Billionaire Mayor Michael Bloomberg called the summer federal gas-tax holiday proposed by Senators John McCain and Hillary Rodham Clinton “about the dumbest thing I’ve heard in a long time,” reports the Daily News. Bloomberg, who has not yet endorsed a candidate, also offered praise for Barack Obama, who shares the mayor’s dim view of the idea.
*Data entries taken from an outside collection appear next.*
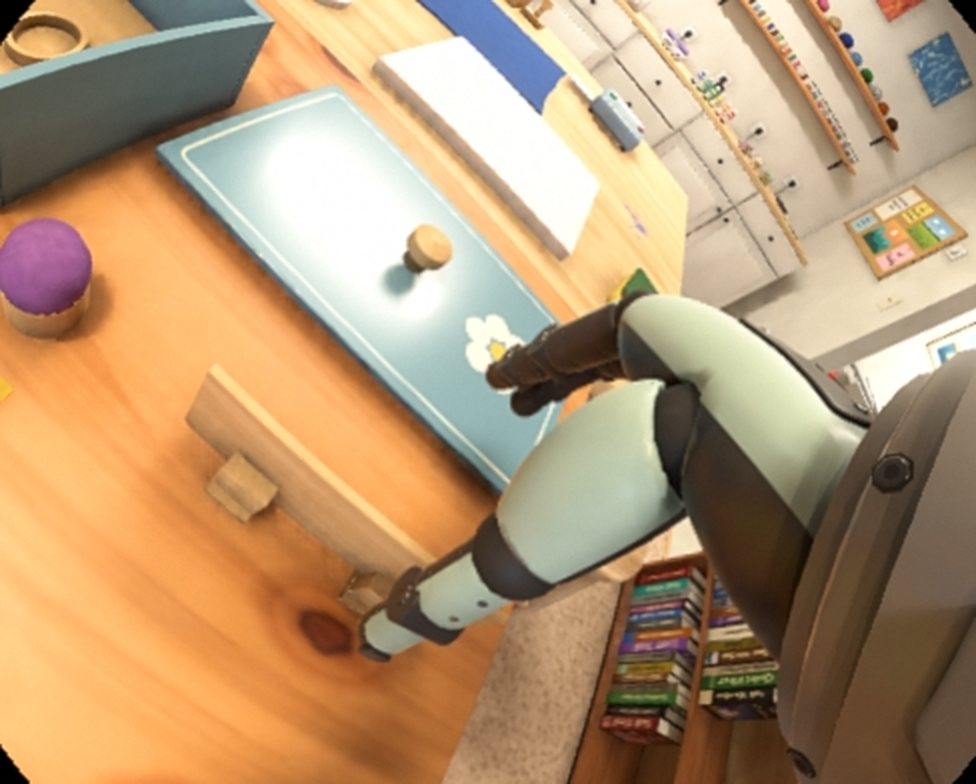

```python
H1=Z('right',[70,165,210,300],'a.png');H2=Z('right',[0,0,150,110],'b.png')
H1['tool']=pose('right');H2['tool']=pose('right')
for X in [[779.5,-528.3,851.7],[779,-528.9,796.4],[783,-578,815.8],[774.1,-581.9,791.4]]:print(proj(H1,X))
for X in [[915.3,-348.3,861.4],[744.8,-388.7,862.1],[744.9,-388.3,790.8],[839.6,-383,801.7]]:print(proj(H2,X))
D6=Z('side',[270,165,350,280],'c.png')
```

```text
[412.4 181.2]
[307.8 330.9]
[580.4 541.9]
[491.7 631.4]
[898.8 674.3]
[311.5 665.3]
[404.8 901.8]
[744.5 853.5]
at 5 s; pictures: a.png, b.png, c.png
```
As the tax reprieve would only save drivers about $30, Bloomberg slams it as not only bad tax policy but bad energy policy as well, arguing that the negative impact of failing to discourage people from driving far outweighs such a small benefit to consumers.
Meanwhile, Nick Timiraos in the Wall Street Journal today, wrote that while Obama’s opposition of the plan was “winning plaudits from editorial boards and economists -- [it] isn't always getting through to voters worried about rising gas prices,” and, as such, could prove “politically treacherous.” Economists, including Harvard’s N. Gregory Mankiw, former chairman of President Bush’s Council of Economic Advisers, have criticized the proposal because it would deplete the federal highway trust fund. The debate over the proposed cut prompted Mankiw to remember an exchange that occurred during the election of 1956:
Woman in crowd: Senator, you have the vote of every thinking person." Adlai Stevenson: That's not enough, madam, we need a majority!”